クレオール料理と呼ばれるレユニオン島で提供される料理。フランスはもちろんですが、地理的そして歴史的要因からマダガスカルやインド、東アフリカ、中国など多くの地域の料理が融合してできたものです。その大きな特徴を一言で表せば、スパイスの効いた香ばし味わい。代表的なメニューは「ルガイユ・ソシス」というトマトをベースに玉ねぎやニンニク、ソーセージなどを煮込んだもの。食欲の減退しがちな暑い気候もなんのその、白米との相性も抜群で口へと運ぶ手が止まりません。

Ⓒ Okuhira Keita
レユニオン島の街と村

島北部に位置する首都サン・ドニは、南の島特有の青い海と南仏を思わせる白い壁とのコントラスが美しい街。街歩きをしていると、さまざまなルーツをもつ人びとが行き交っていることに気づきます。ヨーロッパ系、アフリカ系、アジア系、そしてそれらの民族が混じりあって生まれた「クレオール」と呼ばれる人びと。顔つきだけでなくファッションも異なるので、多民族が共に暮らすエキゾチックな雰囲気に満ちています。市場を覗いてみれば、ハンドクラフト製品や南国フルーツなどの、色彩豊かな品々に晴れやかな気分に。

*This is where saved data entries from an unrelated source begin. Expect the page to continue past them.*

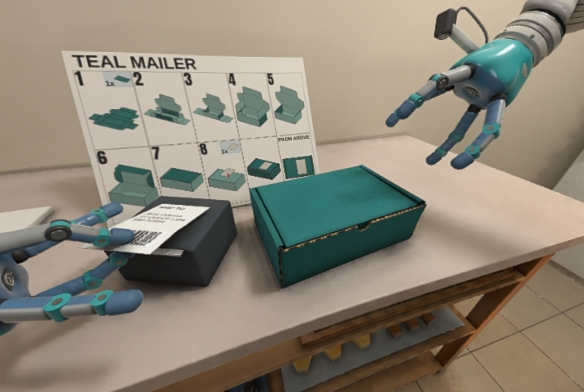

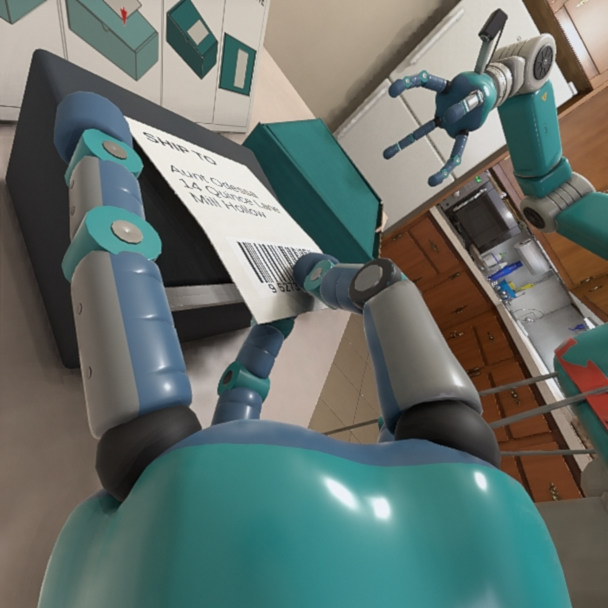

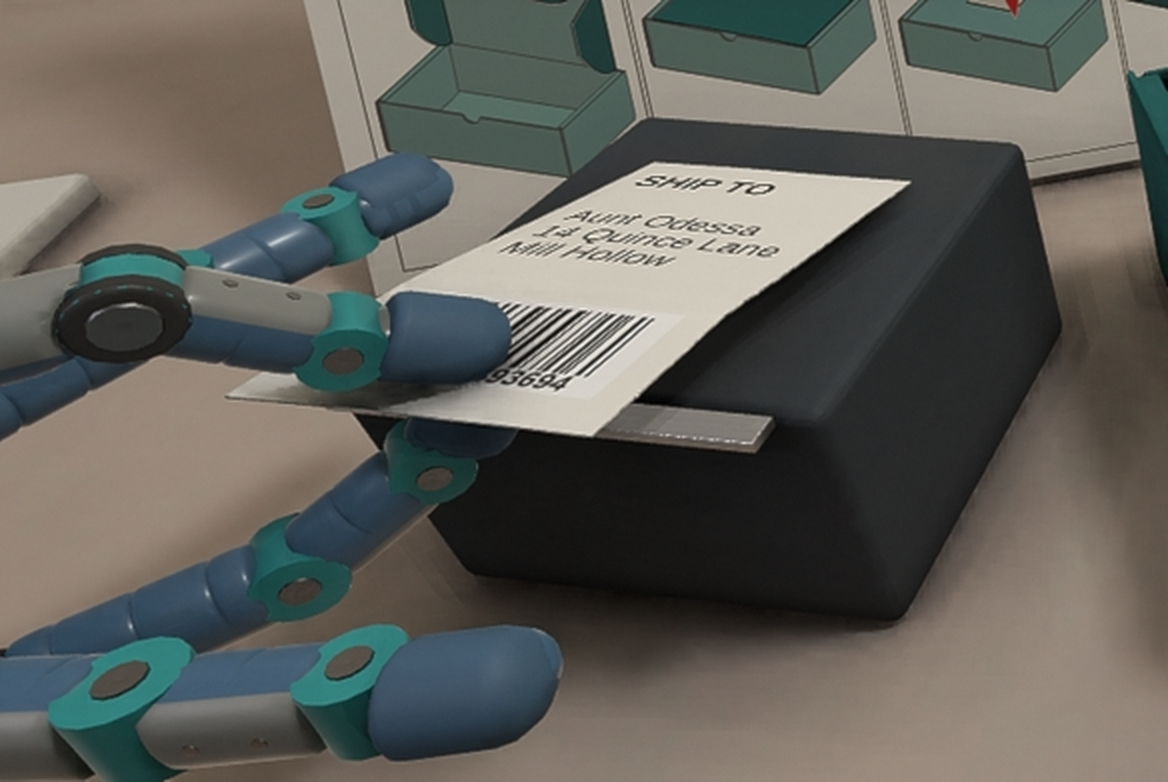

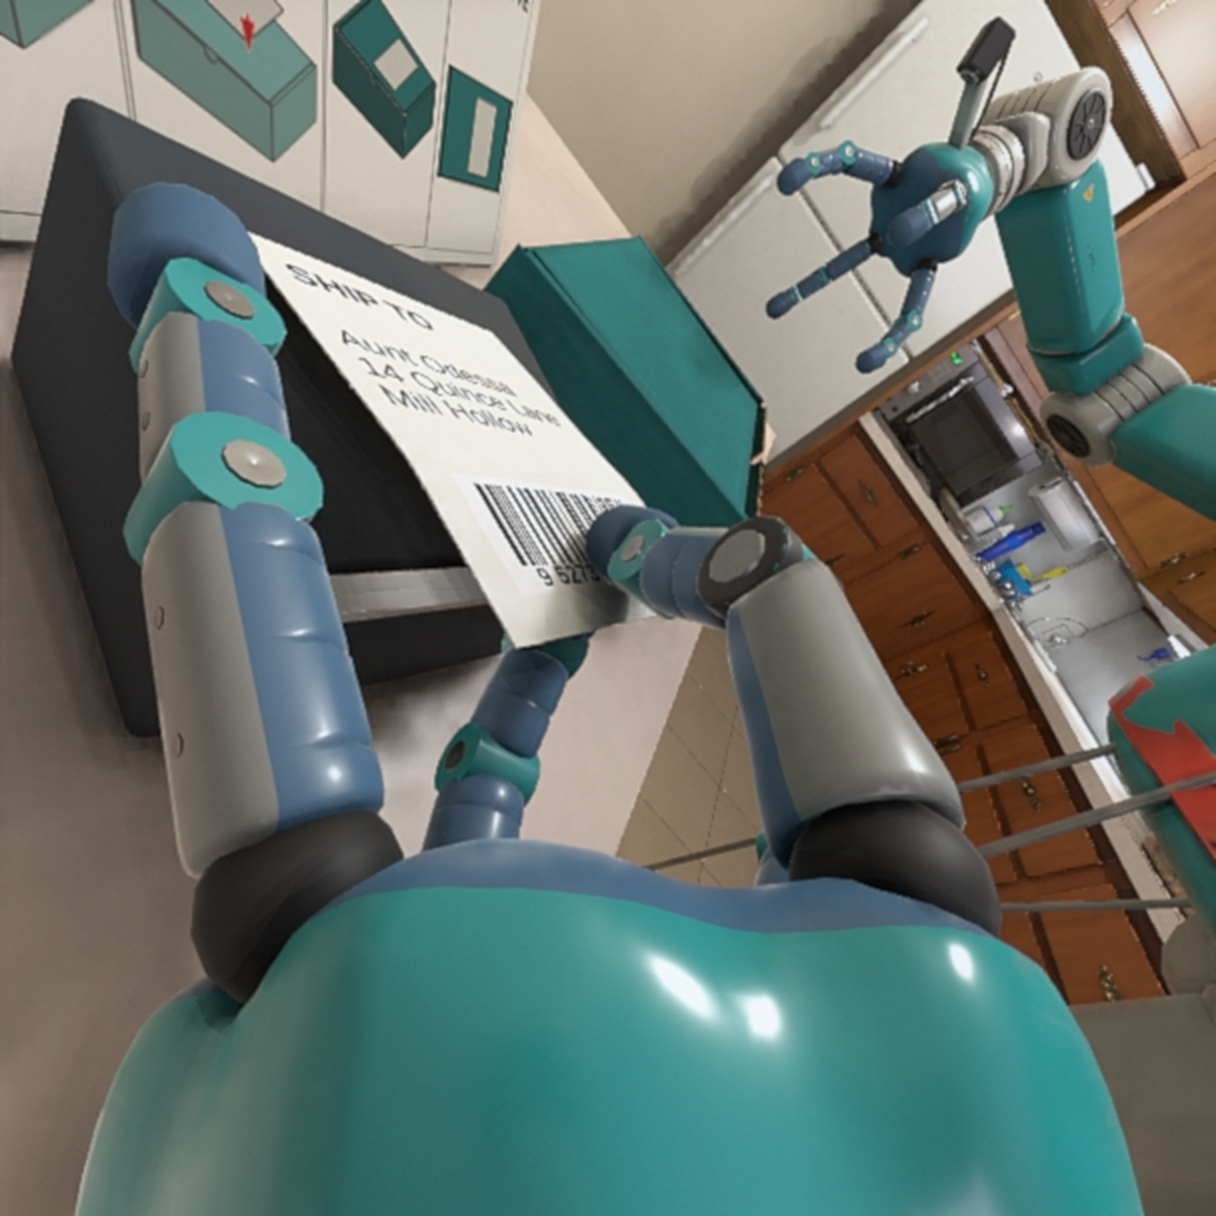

海に面したサン・ドニとは雰囲気が大きく異なる内陸へ。 「サラジー村」には1839年建造の美しいノートルダム教会が健在しています。「エル・ブール村」も足を運びたいスポットのひとつ。「ピトン・デ・ネージュ」を囲む3つの圏谷のひとつ「サラジー圏谷」にあるもので、フランスで最も美しい村のひとつに数えられています。かつて温泉地として栄えたこの村の最大の特徴は、パステルカラーの建物が並ぶ可愛らしい町並み。一方で村を囲むのは、豊かな緑と起伏に富んだダイナミックな地形。その構成がなんとも素晴らしく、旅行者に人気なのもうなずけます。ふたつの山を中心とした大自然、そして街も村も。どこを訪れてもゆったりとした時間に身を委ねることができるレユニオン島へ。